David Packard once famously quipped, “More companies die from overeating than starvation.” As it turns out, recent studies about dieting show that Packard’s clever metaphor might be more instructive than he ever imagined — and they can provide modern leaders with important lessons about planning and strategy.
Here are four of those lessons.
Limit Your Plate Size. If you feel like your team has “too much on their plate,” you might consider using a smaller plate. Cornell psychologists led by Brian Wansink have found that plate size is one of the biggest predictors of overeating. Simply using smaller plates does wonders for limiting your calorie intake while requiring almost no self-discipline at meal time.
Leaders can shrink their plate size by setting limits on the number of priorities on their strategic plan. There is no magic number, but I recommend shooting for four priorities as a starting point for the year. Then every quarter should have no more than one top priority or “decision pulse.” You might still end up serving a five-course meal to your team each quarter, but your job as the leader is to make it crystal clear which one course is the main dish.
Let Them Eat Cake…Tomorrow. So what to do with all the valuable initiatives and worthy causes that didn’t fit on your small plate? Those would-be priorities go on your strategic non-action plan — your list of value-added initiatives that you are consciously putting on the back burner until next quarter or next year.
Here’s why it works: psychologist Nicole Mead found that dieters were more successful when they didn’t swear off chocolate cake forever, but instead told themselves, “I’ll have cake tomorrow.” Self-deprivation is hard. Promising to banish a coveted treat from the menu forever and ever is like one of those promises we know we’re going to break the second we make it.
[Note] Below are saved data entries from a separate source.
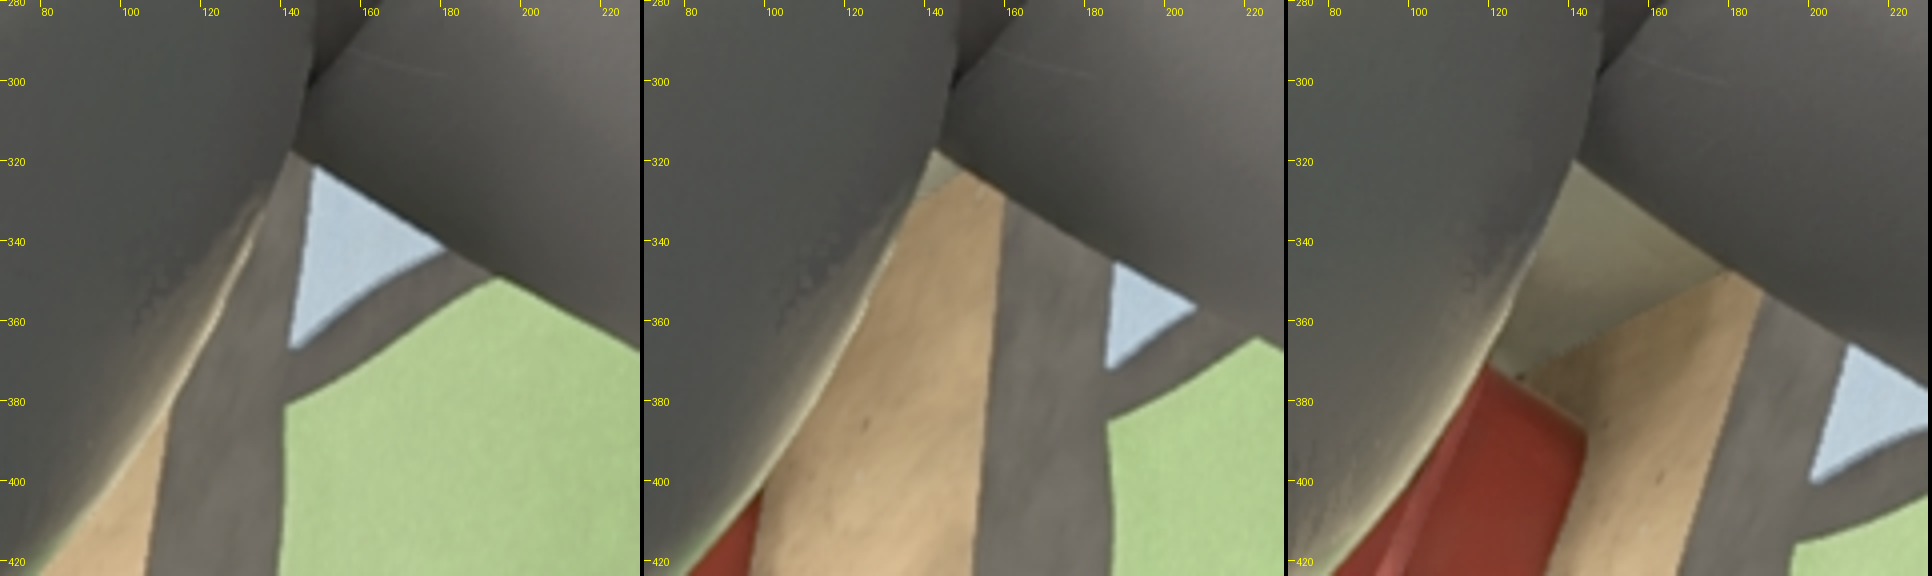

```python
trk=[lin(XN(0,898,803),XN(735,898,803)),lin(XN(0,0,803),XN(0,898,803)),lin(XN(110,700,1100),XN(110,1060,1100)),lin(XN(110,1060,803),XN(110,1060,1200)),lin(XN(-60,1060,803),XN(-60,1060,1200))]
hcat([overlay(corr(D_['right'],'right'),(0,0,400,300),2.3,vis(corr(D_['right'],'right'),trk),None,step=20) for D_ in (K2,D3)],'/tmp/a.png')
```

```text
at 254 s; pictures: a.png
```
It feels much more doable and reasonable to say “I will let myself eat sweets again, but just not tonight.” Similarly, you can “eat” the items on your non-action plan again, just not today.
Avoid the “What-the-Hell-Effect.” Ever tried committing to eating only celery or drinking only water at happy hour, only to be persuaded to have just one little martini or salsa chip (baked not fried, of course)…which sets off a chain of events ending with pints of beer and buffalo wings? Psychologists call this the “What-The-Hell-Effect.” Once we get a little off course, it’s too easy to rationalize that the day is lost anyway so “what the hell,” may as well dig in and enjoy.
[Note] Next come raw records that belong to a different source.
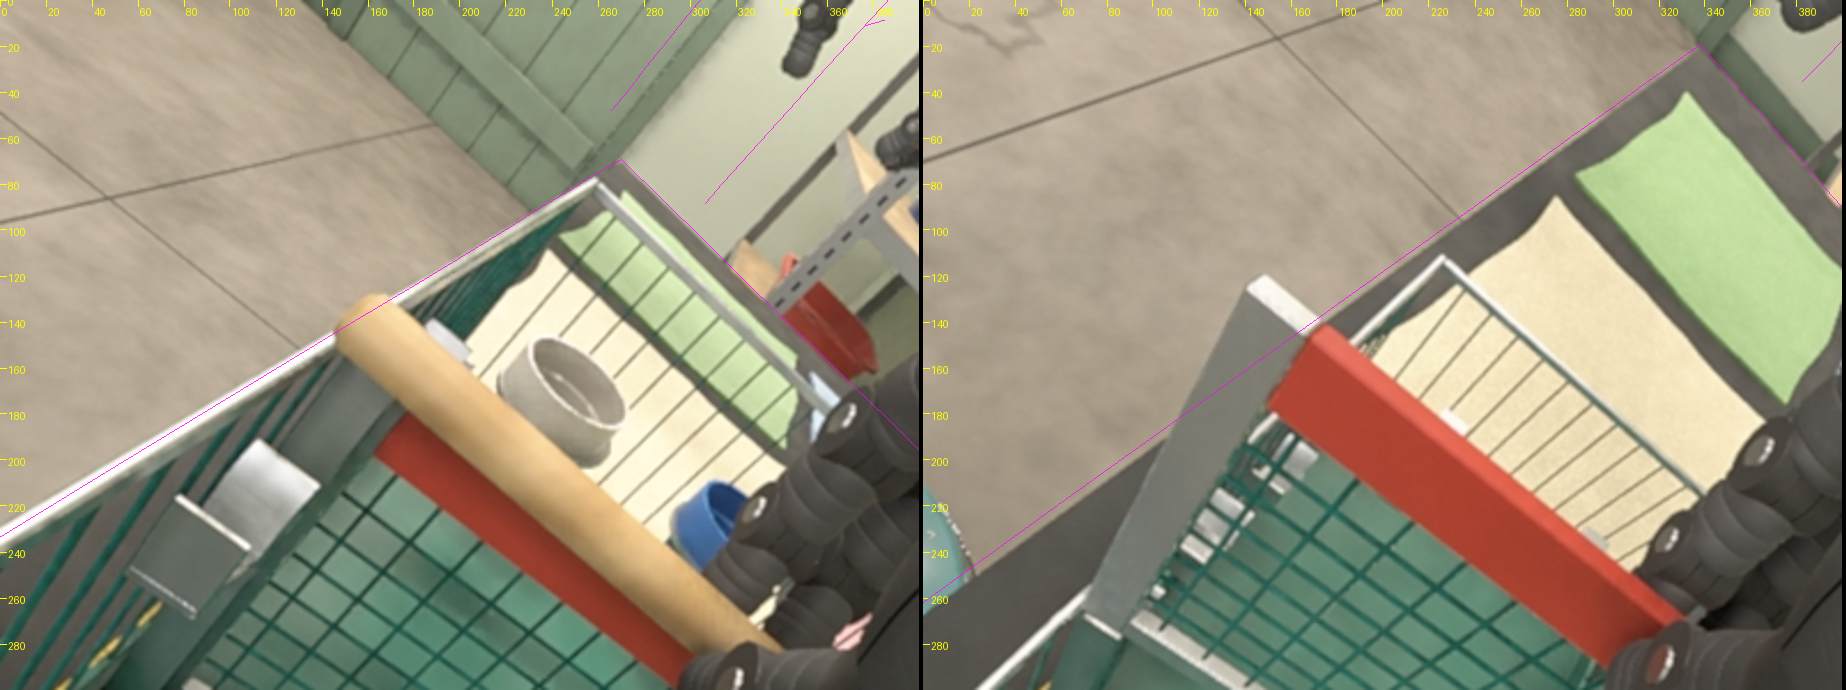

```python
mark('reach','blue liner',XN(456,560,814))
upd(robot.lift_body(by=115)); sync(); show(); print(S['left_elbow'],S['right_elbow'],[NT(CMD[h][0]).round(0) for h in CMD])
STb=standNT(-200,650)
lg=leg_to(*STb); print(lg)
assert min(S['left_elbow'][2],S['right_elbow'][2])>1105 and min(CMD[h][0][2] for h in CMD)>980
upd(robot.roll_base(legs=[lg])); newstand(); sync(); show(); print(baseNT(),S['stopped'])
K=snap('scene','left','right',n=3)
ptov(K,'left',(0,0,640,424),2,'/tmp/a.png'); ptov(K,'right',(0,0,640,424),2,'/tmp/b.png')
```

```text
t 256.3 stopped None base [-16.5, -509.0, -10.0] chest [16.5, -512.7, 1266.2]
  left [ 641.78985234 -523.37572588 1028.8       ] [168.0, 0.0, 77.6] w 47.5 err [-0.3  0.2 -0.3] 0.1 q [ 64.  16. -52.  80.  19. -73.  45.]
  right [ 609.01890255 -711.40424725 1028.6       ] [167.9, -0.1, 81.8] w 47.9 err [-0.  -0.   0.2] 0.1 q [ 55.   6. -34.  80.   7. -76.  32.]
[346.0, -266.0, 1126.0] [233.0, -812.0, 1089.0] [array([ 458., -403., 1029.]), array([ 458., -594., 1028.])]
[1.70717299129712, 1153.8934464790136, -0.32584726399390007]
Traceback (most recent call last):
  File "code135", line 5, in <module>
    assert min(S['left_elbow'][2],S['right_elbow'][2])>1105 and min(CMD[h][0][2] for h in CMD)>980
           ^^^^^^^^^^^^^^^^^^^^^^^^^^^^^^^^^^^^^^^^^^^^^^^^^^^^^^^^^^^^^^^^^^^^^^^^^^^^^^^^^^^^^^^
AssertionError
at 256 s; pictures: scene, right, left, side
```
A small plate and a non-action plan can be overpowered by the hullabaloo of the average work day. Invariably, urgencies arise, fires need to be extinguished, and colleagues will need your expert counsel. By 10 a.m. every day can turn into a “what the Hell” day, in which your priorities lay untouched next to the empty bag of spicy Doritos and cheese dip.
The solution is scheduling “priori-time” every morning. Carve out as little as 10-15 minutes on your calendar very first thing every morning that you will devote to your top priority — and only your top priority. Don’t check email. Don’t listen to voicemail. Don’t chat with your colleagues. Even if it’s just staring blankly at your written priority for 15 minutes, you’ll be amazed at your progress by the end of one week, let alone a quarter or a year.
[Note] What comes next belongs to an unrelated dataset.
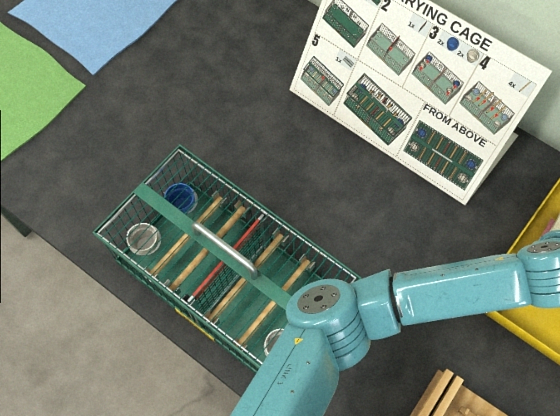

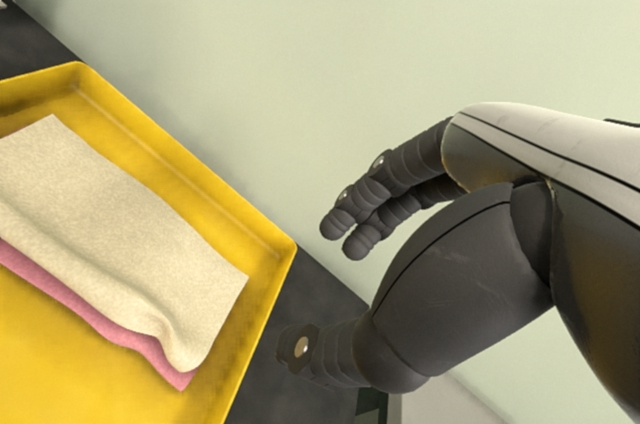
Surround Yourself with Healthy Eaters. Obesity is contagious. A fascinating study in the New England Journal of Medicine found that when your friends become overweight your odds of becoming overweight triple. Similarly, some company cultures are just strategically gluttonous cultures. As one client recently told me “being triple-booked is worn like a badge of honor around here.” Her company is far from unique. The prevailing belief is that limiting the number of projects and priorities you take on will be a career-damaging sign of weakness or incompetence. One study we conducted revealed a troubling paradox: While 71% of people believed they would become more productive if they focused more on top priorities at the expense of lesser priorities, over half of that same group believes they would simultaneously lose respect from their peers and their boss.
Did you catch that? For all the lip service organizational leaders pay to staying focused and prioritizing, the general belief is that the actual practice of staying focused will cause you to lose respect in your organization. As a leader, the simplest things you can do to turn the tide is to show your team your non-action plan and co-create one with each of your direct reports. Make sure your plan includes at least one or two projects that will surprise them. Maybe it’s a pet project you’ve been attached to; another business they know you’ve wanted to acquire, but are waiting on; or a new product you’ve been itching to launch but are delaying until next year. It could be anything that clearly reveals your self-restraint in service of the top priorities.
If Michael Porter’s assertion is correct that “the essence of strategy is choosing what not to do” then adopting these “dieting” habits could turn you into a superb strategist. At the very least, they will spare you some indigestion.